David Watson

Personal information
- Full name: David James Falshaw Watson
- Born: 18 November 1919 St Pancras, London, England
- Died: 3 October 1943 (aged 23) near New Gloucester, Maine, United States
- Batting: Right-handed

Domestic team information
- 1939: Oxford University
- 1939: Minor Counties

Career statistics
| Competition | First-class |
| Matches | 2 |
| Runs scored | 83 |
| Batting average | 27.66 |
| 100s/50s | –/– |
| Top score | 35 |
| Catches/stumpings | –/– |
- Source: Cricinfo, 1 December 2013

= David Watson (cricketer) =

English cricketer

David James Falshaw Watson (18 November 1919 - 3 October 1943) was an English cricketer – a right-handed batsman. He was born at St Pancras, London.

Educated at Sedbergh School, Watson later studied at the University of Oxford. Watson made his first-class debut in unusual circumstances during a match between Oxford University and a combined Minor counties team in 1939. Having bowled nine overs in Oxford University's first-innings, the Minor Counties Francis Wilkinson was injured and took no further part in the match. The spectating Watson was allowed by the agreement of Oxford University to take to the field for the Minor Counties as a substitute player. Batting in the Minor Counties first-innings, Watson scored 33 runs before he was dismissed by Michael Farebrother, while in their second-innings he was dismissed by the same bowler for 35 runs.

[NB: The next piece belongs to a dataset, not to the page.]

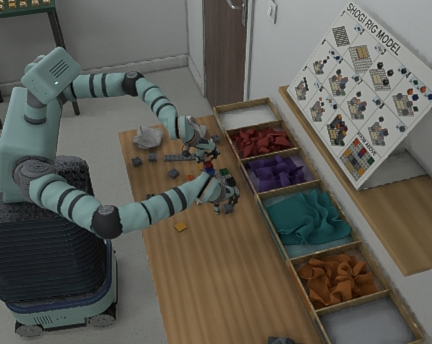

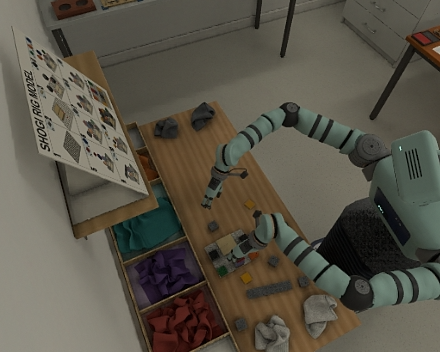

Following this match he made a second first-class appearance, this time for Oxford University against Leicestershire. In a match which ended as a draw he was dismissed for 7 runs in the university's first-innings by Vic Jackson, while in their second-innings he remained unbeaten with 8 runs.

==Military career and death==
Watson served in the Royal Naval Volunteer Reserve, reaching the rank of sub-lieutenant by 1943. Serving as part of the Fleet Air Arm stationed at HMS Saker in the United States, Watson was undertaking a training flight on 3 October 1943 with a F4U Corsair when his plane was involved in a mid-air collision with fellow Fleet Air Arm pilot and fighter ace Alfred Jack Sewell close to the Maine town of New Gloucester, killing both pilots. Watson was buried with full military honours at the Portsmouth Naval Shipyard cemetery.